Sidérée, l'assemblée fixa l'entrée de la salle du conseil où se dressait une figure qui arracha un hoquet de terreur à Bélial. Titubant tel un pantin désarticulé, le vampire qu'avait décapité Anoro s'avança, sa tête tenant à peine sur ses épaules avec l'aide d'une brume sombre.
– Sérieusement ? paniqua le soldat en tirant son épée. Même leur trancher la tête ne suffit pas à les tuer ?
– Si, ça a suffit... ricana le vampire décapité. Ce pauvre Foron a bien rendu l'âme. Cependant, le familier que ses maîtres avaient caché en lui est encore en vie, alors je me suis permis de... renforcer celui qui le contrôle pour que je puisse vous parler à travers ce cadavre... Je vous passe les détails, car je doute qu'il y a quelqu'un ici d'assez intelligent pour comprendre tous les détails de mes expériences...
– Saga... cracha avec venin Bélial en serrant les poings. T'as toujours pas les couilles de venir nous voir en personne ?
– Oh, mais c'est que j'ai peur... soupira le vampire défunt. Si tu savais ce qui t'attendait, tu ne serais pas si pressée de me revoir, petite sotte. Et toi...
Le cadavre aux yeux vitreux pointa maladroitement un doigt vers Raya qui empoigna sa lance, prête à intervenir.
– Oui, ces yeux... Ils avaient raison, tu es bien la déesse de la lumière... J'avoue que j'avais été surpris d'apprendre que tu étais cachée dans cette petite peste, et encore plus de découvrir que mon petit Rotsala t'avait laissé le posséder... Et maintenant, tu es devant nous, incarnée et en possession d'une partie de tes pouvoirs divins... Il y a bien des choses dont je voudrais m'entretenir avec toi en privé...
– Seulement si j'ai le droit d'avoir ma lance avec moi, ordure... lâcha la déesse.
– Que tu es belliqueuse ! s'exclama Saga. Peut-être que je devrais attendre un peu avant de m'entretenir avec toi... Quoi que... Maintenant que j'y pense, je ne suis pas si sûr que tu serais réceptive à ce que j'aurais à te dire... Peut-être que je devrais discuter avec toi devant le fait accompli...

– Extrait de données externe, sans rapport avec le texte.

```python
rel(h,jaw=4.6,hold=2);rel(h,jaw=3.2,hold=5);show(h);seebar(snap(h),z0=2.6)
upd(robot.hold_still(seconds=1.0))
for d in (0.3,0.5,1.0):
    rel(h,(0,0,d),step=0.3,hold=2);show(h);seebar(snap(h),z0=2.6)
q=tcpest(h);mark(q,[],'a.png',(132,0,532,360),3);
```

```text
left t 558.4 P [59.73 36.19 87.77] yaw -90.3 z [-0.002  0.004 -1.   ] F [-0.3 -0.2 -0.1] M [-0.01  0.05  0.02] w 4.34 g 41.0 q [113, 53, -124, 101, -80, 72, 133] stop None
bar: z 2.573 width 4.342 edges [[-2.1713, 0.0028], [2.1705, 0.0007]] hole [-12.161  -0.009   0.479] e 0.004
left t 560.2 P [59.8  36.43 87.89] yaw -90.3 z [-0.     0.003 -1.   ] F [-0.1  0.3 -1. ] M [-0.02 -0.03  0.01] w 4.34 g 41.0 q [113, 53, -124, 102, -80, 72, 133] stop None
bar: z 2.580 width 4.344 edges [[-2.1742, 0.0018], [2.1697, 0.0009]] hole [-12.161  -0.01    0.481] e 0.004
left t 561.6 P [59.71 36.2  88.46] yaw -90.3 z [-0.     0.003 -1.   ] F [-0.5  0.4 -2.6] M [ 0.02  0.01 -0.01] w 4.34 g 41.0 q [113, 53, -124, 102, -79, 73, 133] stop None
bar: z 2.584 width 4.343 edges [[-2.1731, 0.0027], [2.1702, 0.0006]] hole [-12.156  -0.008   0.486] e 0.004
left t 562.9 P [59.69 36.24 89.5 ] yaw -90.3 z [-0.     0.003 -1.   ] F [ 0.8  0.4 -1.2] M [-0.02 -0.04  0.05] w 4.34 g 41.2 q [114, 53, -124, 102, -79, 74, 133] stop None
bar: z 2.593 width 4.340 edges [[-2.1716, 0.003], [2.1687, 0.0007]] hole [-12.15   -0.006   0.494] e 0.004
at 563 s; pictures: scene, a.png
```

Sieg fronça les sourcils, interpellé par le choix de mots de son frère. L'écarlate avait déjà compris que son frère avait des projets pour lui, mais il semblait aussi que le mage avait des vues sur Raya. Était-ce à cause du lien qui existait entre les dieux d'or et les Déchus qu'il essayait de rassembler ?
– Mais passons... déclara le vampire en se détournant de la lancière pour désigner la pierre. Vous avez quelque chose qui m'appartient et vous ne voulez vraiment pas que j'emploie la manière forte pour la récupérer. Ceci sera votre seul et unique avertissement : rendez-moi la pierre de Flegmon, ou je massacrerais autant de personne que je le voudrais pour remettre la main dessus. Oh, et bien sûr, comme je l'ai dis plus tôt, je veux aussi la tête de Bélial et mon petit frère, ça va de soi...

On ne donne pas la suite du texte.